Moors receives Social Security and a pension, but has no savings. So she qualifies for aides courtesy of Medicaid.
"Without them, I don't what I would do. They are so good to me."
The Department of Elderly Affairs has prioritized its waiting lists, said Secretary Terry White. People most likely to go into a nursing home are rated 4 or 5 and go to the top of the list. People rated 3 or below can probably gut it out by themselves, or with help from federal programs like Meals on Wheels.
Branvall, for example, is rated a "high 3."
"In tight budget times, we compare it to a ship going down with 100 people and lifeboats that fit 10," White said. "We are going to take the sickest, the poorest, the frailest."
Medicaid takes, on average, almost six months to process a client's application, White said. People who are in desperate straits sometimes get CCE services while they wait for Medicaid. Others get by as best they can while case managers pray they don't deteriorate.
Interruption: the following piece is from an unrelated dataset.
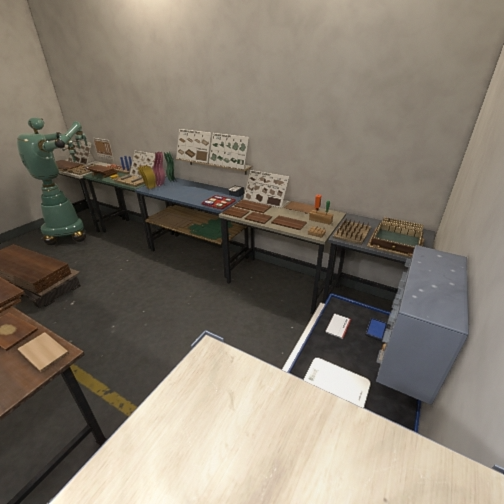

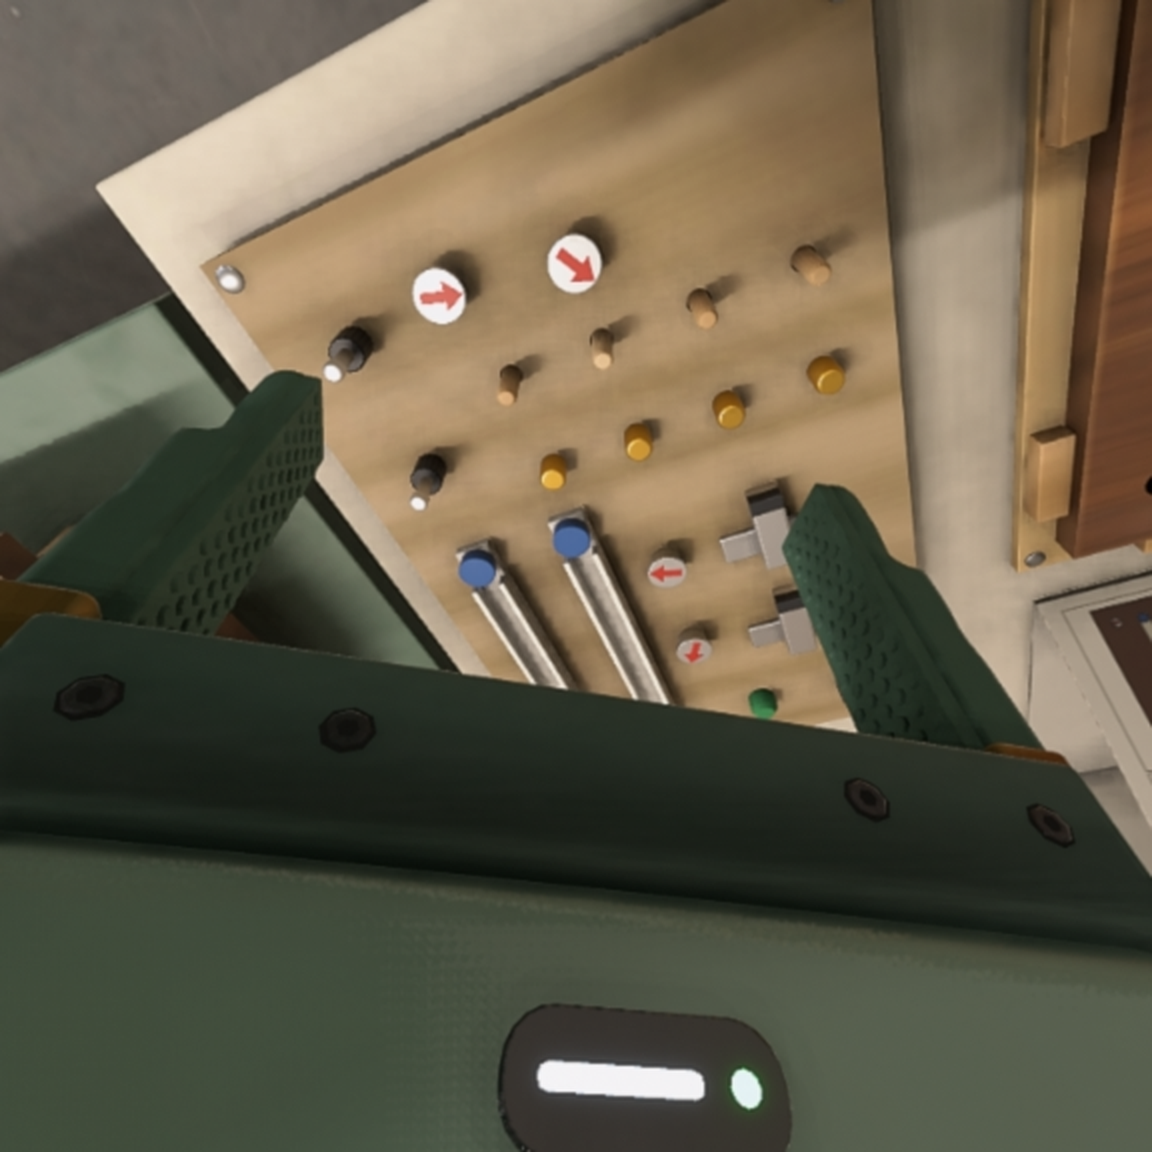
Lt. Gov. Frank Brogan gained praise from advocates two years ago when he chaired a commission to study long-term care. The nursing home industry was lobbying hard for damage caps on lawsuits. Trial lawyers complained about abuse and neglect. Advocates and academics pushed for bigger nursing home staffs and more home-based programs. The commission included representatives from all these factions.
Brogan kept the meetings reasonably civil and, after a year, the Legislature imposed some lawsuit caps, passed quality measures and required nursing homes to hire more staff -- giving something to everybody.
More staffing is one reason nursing home spending has risen so dramatically, 20 times faster than the growth in patients. For years, the industry complained that Medicaid didn't begin to cover the cost of treating residents. Bush and the Legislature listened.
Last week, Brogan said home-based programs also will get the attention they deserve. "Those programs are essential services to people who are borderline," he said.
Brogan questioned how McBride proposes to pay for home-based programs when he also plans to spend more general revenue on schools. "That's writing a check I'm afraid he never wants to cash," Brogan said.
McBride spokesman Alan Stonecipher counters that Bush would have had more money for CCE and other home-based programs if he hadn't reduced taxes when Florida had a surplus.
"He returned $100-million in tax reductions for corporations and for those at the top," Stonecipher said. "In the meantime, there is a blind woman who can't be served by state government and a 4-year-old child in Miami who can't be served in a quality preschool."
Stonecipher acknowledged that long-term care financing grew as much, or more, under Bush than under any previous governor. But he questioned how that money was spent.
"We think substantial increases actually have gone to price increases to providers in private agencies, rather than to provide services," Stonecipher said. "Bill McBride is going to take a good hard look at that."